Again, organizations within these bounds are able to receive the most beneficial tax status under section 501(c)(3).
The remaining organizations are deemed to be private foundations. Under that umbrella, the most common is the grant-making (non-operating) foundation, and the other is the private operating foundation, one that actively engages in its exempt activities.
Private operating foundations hold certain tax advantages, such as higher charitable deduction limits for donors.
The legal rule: a private operating foundation is any private foundation that meets the “assets test,” the “support test,” or the “endowment test” — and it must distribute substantially all (85% or more) of the lesser of its adjusted net income or minimum investment return.
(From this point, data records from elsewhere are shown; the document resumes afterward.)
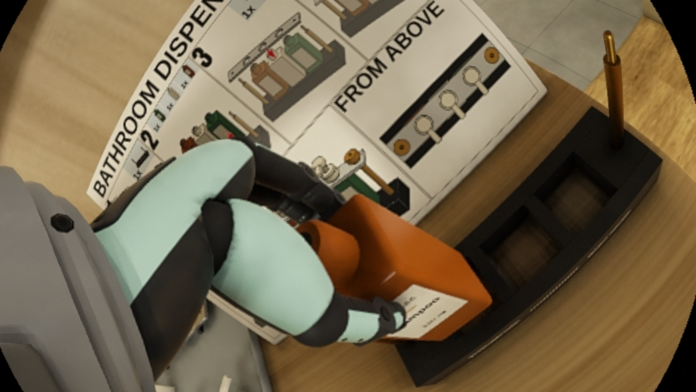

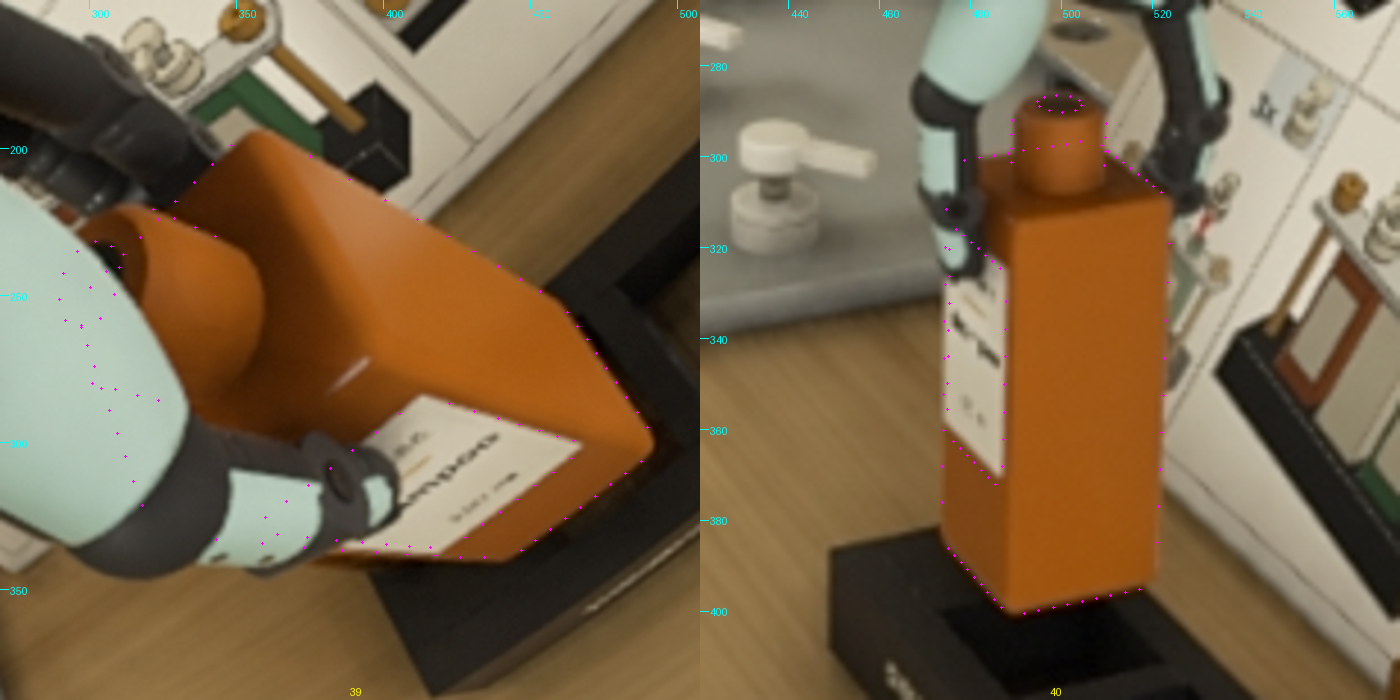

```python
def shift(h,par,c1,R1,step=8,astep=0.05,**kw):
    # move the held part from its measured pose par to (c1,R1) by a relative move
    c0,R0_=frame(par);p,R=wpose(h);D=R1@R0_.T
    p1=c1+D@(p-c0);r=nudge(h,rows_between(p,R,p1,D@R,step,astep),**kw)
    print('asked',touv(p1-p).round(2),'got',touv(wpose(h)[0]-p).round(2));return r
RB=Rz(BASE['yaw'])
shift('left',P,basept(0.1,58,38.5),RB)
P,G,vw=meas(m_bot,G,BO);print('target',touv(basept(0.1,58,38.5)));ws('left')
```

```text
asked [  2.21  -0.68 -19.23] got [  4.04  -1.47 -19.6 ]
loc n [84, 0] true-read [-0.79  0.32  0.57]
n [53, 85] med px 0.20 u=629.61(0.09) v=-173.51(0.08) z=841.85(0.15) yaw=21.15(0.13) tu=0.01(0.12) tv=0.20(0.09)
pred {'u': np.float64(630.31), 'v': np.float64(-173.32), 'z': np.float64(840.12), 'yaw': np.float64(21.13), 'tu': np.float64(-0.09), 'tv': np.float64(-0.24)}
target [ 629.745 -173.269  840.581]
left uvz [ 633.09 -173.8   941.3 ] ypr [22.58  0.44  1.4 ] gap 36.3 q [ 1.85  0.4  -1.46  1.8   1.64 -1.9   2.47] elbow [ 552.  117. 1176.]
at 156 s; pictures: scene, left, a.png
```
In brief, the “asset test” considers whether the foundation directly devotes substantially more than half (65% or more) of its assets to its exempt activity or owning stock to control a corporation that does. The textbook example is museums and libraries. Next, the “support test” measures the portion of capital received from the general public and other exempt organizations, versus the foundation’s gross investment income. And last, the “endowment test” requires the foundation to distribute, directly for the active conduct of its exempt function, at least two-thirds of its minimum investment return.
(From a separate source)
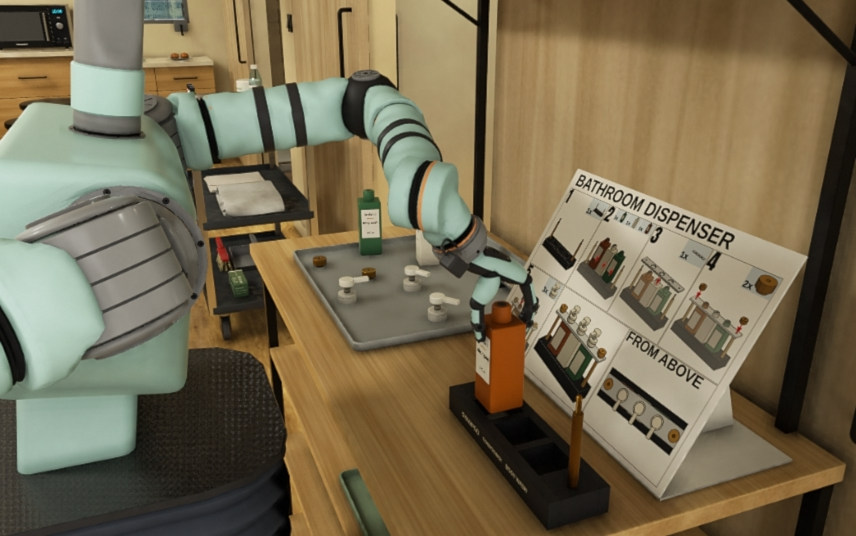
Another Solution: Affiliate with an Existing Organization
An organization that lacks the resources to become a stand-alone 501(c)(3) organization can also consider affiliating with an existing 501(c)(3) organization. There, the organization would piggyback on the tax-exempt status of the other, receiving many of the same benefits. One drawback, however, is that the organization looking to obtain exempt status must grant full control to the existing organization.
Time Required for the Application and Professionals
If you choose to complete the application yourself, be prepared to devote a substantial amount of time.
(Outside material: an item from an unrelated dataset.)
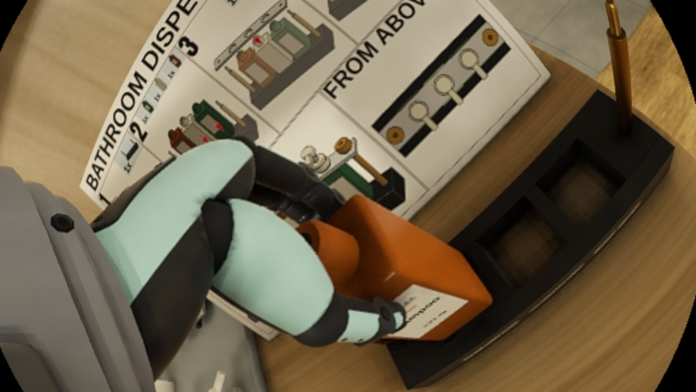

In its instructions, the IRS estimates according to its Paperwork Reduction Act Notice that Form 1023-EZ may require a total of 19 hours, 10 minutes to complete, and the longer Form 1023 could require 201 hours, 27 minutes. Tasks included in that estimate are: record-keeping, learning about the law and the form, preparing the form, and copying, assembling, and sending the form to the IRS.
Therefore, most organizations should team-up with legal counsel and a tax adviser, who can reduce the time and money spent on this project.
Why Obtain a 501(c)(3) Tax Exemption?
Why endure this process? In the end, a 501(c)(3) exemption is a key advantage for any nonprofit organization. Once the organization successfully navigates the maze of legal tests, categorizations, and information we’ve discussed, it adds to its credit:
- Exemption from federal income tax;
- Eligibility to receive tax-deductible charitable contributions; and
- Possible exemption from social security taxes for pastors.
The organization also may receive other intangible rewards, like the chance of increased donations, as individual and corporate donors are more likely to support organizations with 501(c)(3) status. Additionally, state and local officials may grant exemption from income, sales, or property taxes.
All things considered, the time and money to obtain a 501(c)(3) exemption is widely considered to be a worthwhile and worthy investment. And it’s one that will enable your organization to better steward the generous gifts entrusted to it.